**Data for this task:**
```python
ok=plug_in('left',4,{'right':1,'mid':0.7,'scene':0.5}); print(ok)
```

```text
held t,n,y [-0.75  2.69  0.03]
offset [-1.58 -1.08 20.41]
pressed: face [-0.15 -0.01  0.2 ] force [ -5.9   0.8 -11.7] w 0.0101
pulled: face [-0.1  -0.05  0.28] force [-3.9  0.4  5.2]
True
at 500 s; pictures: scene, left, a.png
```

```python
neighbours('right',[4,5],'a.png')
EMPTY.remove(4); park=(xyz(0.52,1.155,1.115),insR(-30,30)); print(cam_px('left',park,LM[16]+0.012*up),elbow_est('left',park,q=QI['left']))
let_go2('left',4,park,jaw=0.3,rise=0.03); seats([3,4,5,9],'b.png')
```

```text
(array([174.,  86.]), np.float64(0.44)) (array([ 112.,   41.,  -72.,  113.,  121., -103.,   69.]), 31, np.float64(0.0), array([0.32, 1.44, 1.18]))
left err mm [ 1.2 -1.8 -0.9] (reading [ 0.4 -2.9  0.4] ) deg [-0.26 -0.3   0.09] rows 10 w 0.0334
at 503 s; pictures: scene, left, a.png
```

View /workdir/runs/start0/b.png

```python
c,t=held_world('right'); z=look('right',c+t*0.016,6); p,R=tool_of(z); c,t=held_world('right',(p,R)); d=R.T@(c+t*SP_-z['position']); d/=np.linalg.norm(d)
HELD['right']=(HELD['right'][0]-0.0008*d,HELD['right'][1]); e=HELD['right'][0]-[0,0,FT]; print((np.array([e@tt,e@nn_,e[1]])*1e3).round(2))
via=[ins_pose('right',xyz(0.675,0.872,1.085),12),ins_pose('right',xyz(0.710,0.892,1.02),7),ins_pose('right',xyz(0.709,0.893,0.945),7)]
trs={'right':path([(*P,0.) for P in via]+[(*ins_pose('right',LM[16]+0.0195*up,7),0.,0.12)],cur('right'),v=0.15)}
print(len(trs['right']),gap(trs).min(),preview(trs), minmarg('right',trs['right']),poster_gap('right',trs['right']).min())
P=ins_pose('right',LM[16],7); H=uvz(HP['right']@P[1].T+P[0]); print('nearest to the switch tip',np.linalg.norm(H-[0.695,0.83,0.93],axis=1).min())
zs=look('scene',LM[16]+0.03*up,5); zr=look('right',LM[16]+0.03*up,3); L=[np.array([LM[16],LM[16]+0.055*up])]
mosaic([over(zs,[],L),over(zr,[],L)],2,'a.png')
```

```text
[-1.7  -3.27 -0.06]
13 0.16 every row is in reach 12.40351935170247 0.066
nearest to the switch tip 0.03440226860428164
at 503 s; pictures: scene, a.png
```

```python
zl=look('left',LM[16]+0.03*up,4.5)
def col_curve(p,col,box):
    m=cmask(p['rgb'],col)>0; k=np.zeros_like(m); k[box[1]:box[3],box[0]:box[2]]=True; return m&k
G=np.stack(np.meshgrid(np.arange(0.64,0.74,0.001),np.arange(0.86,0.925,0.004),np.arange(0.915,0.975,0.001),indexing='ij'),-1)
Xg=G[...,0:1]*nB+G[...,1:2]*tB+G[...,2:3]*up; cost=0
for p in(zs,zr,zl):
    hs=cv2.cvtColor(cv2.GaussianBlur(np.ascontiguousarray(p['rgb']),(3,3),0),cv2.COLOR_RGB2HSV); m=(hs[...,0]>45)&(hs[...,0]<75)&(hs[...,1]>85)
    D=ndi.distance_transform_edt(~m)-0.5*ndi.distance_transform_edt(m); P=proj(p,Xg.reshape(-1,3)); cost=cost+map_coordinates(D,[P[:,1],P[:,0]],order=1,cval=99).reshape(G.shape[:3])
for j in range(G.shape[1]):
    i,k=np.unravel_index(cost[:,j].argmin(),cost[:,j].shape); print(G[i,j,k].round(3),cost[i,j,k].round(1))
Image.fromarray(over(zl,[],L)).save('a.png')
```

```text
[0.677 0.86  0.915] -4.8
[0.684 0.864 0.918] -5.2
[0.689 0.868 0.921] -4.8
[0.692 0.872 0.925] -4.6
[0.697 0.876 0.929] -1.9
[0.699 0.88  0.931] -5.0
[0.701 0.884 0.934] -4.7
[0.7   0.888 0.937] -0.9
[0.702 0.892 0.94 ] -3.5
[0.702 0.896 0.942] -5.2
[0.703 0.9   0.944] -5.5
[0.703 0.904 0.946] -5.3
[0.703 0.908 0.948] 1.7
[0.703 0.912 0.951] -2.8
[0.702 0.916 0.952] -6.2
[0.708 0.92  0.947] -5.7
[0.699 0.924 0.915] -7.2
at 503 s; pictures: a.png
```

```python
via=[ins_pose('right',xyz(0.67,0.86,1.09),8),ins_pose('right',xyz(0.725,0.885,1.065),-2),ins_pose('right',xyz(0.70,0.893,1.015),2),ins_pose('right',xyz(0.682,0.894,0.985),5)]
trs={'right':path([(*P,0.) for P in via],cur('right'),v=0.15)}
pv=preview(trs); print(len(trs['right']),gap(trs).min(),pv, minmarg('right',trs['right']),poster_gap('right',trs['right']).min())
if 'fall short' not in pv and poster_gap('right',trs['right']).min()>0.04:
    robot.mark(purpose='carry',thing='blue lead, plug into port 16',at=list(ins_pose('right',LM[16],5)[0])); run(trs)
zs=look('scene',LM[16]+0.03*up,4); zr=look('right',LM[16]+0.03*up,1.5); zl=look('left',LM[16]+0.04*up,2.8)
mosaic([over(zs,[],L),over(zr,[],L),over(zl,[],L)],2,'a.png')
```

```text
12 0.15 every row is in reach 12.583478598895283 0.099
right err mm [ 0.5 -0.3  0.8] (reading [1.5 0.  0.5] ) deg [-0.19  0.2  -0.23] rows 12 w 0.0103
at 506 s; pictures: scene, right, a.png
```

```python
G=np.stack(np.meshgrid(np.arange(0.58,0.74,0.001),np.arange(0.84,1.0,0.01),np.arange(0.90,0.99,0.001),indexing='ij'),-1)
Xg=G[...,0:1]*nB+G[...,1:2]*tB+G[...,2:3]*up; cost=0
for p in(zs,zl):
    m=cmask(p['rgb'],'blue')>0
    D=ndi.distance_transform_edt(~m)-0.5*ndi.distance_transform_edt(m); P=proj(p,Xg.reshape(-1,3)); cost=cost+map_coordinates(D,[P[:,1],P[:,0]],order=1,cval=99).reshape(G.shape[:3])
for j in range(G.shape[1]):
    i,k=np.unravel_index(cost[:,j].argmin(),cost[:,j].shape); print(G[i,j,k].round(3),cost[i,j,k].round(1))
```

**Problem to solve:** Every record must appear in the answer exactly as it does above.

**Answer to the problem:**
```python
ok=plug_in('left',4,{'right':1,'mid':0.7,'scene':0.5}); print(ok)
```

```text
held t,n,y [-0.75  2.69  0.03]
offset [-1.58 -1.08 20.41]
pressed: face [-0.15 -0.01  0.2 ] force [ -5.9   0.8 -11.7] w 0.0101
pulled: face [-0.1  -0.05  0.28] force [-3.9  0.4  5.2]
True
at 500 s; pictures: scene, left, a.png
```

```python
neighbours('right',[4,5],'a.png')
EMPTY.remove(4); park=(xyz(0.52,1.155,1.115),insR(-30,30)); print(cam_px('left',park,LM[16]+0.012*up),elbow_est('left',park,q=QI['left']))
let_go2('left',4,park,jaw=0.3,rise=0.03); seats([3,4,5,9],'b.png')
```

```text
(array([174.,  86.]), np.float64(0.44)) (array([ 112.,   41.,  -72.,  113.,  121., -103.,   69.]), 31, np.float64(0.0), array([0.32, 1.44, 1.18]))
left err mm [ 1.2 -1.8 -0.9] (reading [ 0.4 -2.9  0.4] ) deg [-0.26 -0.3   0.09] rows 10 w 0.0334
at 503 s; pictures: scene, left, a.png
```

View /workdir/runs/start0/b.png

```python
c,t=held_world('right'); z=look('right',c+t*0.016,6); p,R=tool_of(z); c,t=held_world('right',(p,R)); d=R.T@(c+t*SP_-z['position']); d/=np.linalg.norm(d)
HELD['right']=(HELD['right'][0]-0.0008*d,HELD['right'][1]); e=HELD['right'][0]-[0,0,FT]; print((np.array([e@tt,e@nn_,e[1]])*1e3).round(2))
via=[ins_pose('right',xyz(0.675,0.872,1.085),12),ins_pose('right',xyz(0.710,0.892,1.02),7),ins_pose('right',xyz(0.709,0.893,0.945),7)]
trs={'right':path([(*P,0.) for P in via]+[(*ins_pose('right',LM[16]+0.0195*up,7),0.,0.12)],cur('right'),v=0.15)}
print(len(trs['right']),gap(trs).min(),preview(trs), minmarg('right',trs['right']),poster_gap('right',trs['right']).min())
P=ins_pose('right',LM[16],7); H=uvz(HP['right']@P[1].T+P[0]); print('nearest to the switch tip',np.linalg.norm(H-[0.695,0.83,0.93],axis=1).min())
zs=look('scene',LM[16]+0.03*up,5); zr=look('right',LM[16]+0.03*up,3); L=[np.array([LM[16],LM[16]+0.055*up])]
mosaic([over(zs,[],L),over(zr,[],L)],2,'a.png')
```

```text
[-1.7  -3.27 -0.06]
13 0.16 every row is in reach 12.40351935170247 0.066
nearest to the switch tip 0.03440226860428164
at 503 s; pictures: scene, a.png
```

```python
zl=look('left',LM[16]+0.03*up,4.5)
def col_curve(p,col,box):
    m=cmask(p['rgb'],col)>0; k=np.zeros_like(m); k[box[1]:box[3],box[0]:box[2]]=True; return m&k
G=np.stack(np.meshgrid(np.arange(0.64,0.74,0.001),np.arange(0.86,0.925,0.004),np.arange(0.915,0.975,0.001),indexing='ij'),-1)
Xg=G[...,0:1]*nB+G[...,1:2]*tB+G[...,2:3]*up; cost=0
for p in(zs,zr,zl):
    hs=cv2.cvtColor(cv2.GaussianBlur(np.ascontiguousarray(p['rgb']),(3,3),0),cv2.COLOR_RGB2HSV); m=(hs[...,0]>45)&(hs[...,0]<75)&(hs[...,1]>85)
    D=ndi.distance_transform_edt(~m)-0.5*ndi.distance_transform_edt(m); P=proj(p,Xg.reshape(-1,3)); cost=cost+map_coordinates(D,[P[:,1],P[:,0]],order=1,cval=99).reshape(G.shape[:3])
for j in range(G.shape[1]):
    i,k=np.unravel_index(cost[:,j].argmin(),cost[:,j].shape); print(G[i,j,k].round(3),cost[i,j,k].round(1))
Image.fromarray(over(zl,[],L)).save('a.png')
```

```text
[0.677 0.86  0.915] -4.8
[0.684 0.864 0.918] -5.2
[0.689 0.868 0.921] -4.8
[0.692 0.872 0.925] -4.6
[0.697 0.876 0.929] -1.9
[0.699 0.88  0.931] -5.0
[0.701 0.884 0.934] -4.7
[0.7   0.888 0.937] -0.9
[0.702 0.892 0.94 ] -3.5
[0.702 0.896 0.942] -5.2
[0.703 0.9   0.944] -5.5
[0.703 0.904 0.946] -5.3
[0.703 0.908 0.948] 1.7
[0.703 0.912 0.951] -2.8
[0.702 0.916 0.952] -6.2
[0.708 0.92  0.947] -5.7
[0.699 0.924 0.915] -7.2
at 503 s; pictures: a.png
```

```python
via=[ins_pose('right',xyz(0.67,0.86,1.09),8),ins_pose('right',xyz(0.725,0.885,1.065),-2),ins_pose('right',xyz(0.70,0.893,1.015),2),ins_pose('right',xyz(0.682,0.894,0.985),5)]
trs={'right':path([(*P,0.) for P in via],cur('right'),v=0.15)}
pv=preview(trs); print(len(trs['right']),gap(trs).min(),pv, minmarg('right',trs['right']),poster_gap('right',trs['right']).min())
if 'fall short' not in pv and poster_gap('right',trs['right']).min()>0.04:
    robot.mark(purpose='carry',thing='blue lead, plug into port 16',at=list(ins_pose('right',LM[16],5)[0])); run(trs)
zs=look('scene',LM[16]+0.03*up,4); zr=look('right',LM[16]+0.03*up,1.5); zl=look('left',LM[16]+0.04*up,2.8)
mosaic([over(zs,[],L),over(zr,[],L),over(zl,[],L)],2,'a.png')
```

```text
12 0.15 every row is in reach 12.583478598895283 0.099
right err mm [ 0.5 -0.3  0.8] (reading [1.5 0.  0.5] ) deg [-0.19  0.2  -0.23] rows 12 w 0.0103
at 506 s; pictures: scene, right, a.png
```

```python
G=np.stack(np.meshgrid(np.arange(0.58,0.74,0.001),np.arange(0.84,1.0,0.01),np.arange(0.90,0.99,0.001),indexing='ij'),-1)
Xg=G[...,0:1]*nB+G[...,1:2]*tB+G[...,2:3]*up; cost=0
for p in(zs,zl):
    m=cmask(p['rgb'],'blue')>0
    D=ndi.distance_transform_edt(~m)-0.5*ndi.distance_transform_edt(m); P=proj(p,Xg.reshape(-1,3)); cost=cost+map_coordinates(D,[P[:,1],P[:,0]],order=1,cval=99).reshape(G.shape[:3])
for j in range(G.shape[1]):
    i,k=np.unravel_index(cost[:,j].argmin(),cost[:,j].shape); print(G[i,j,k].round(3),cost[i,j,k].round(1))
```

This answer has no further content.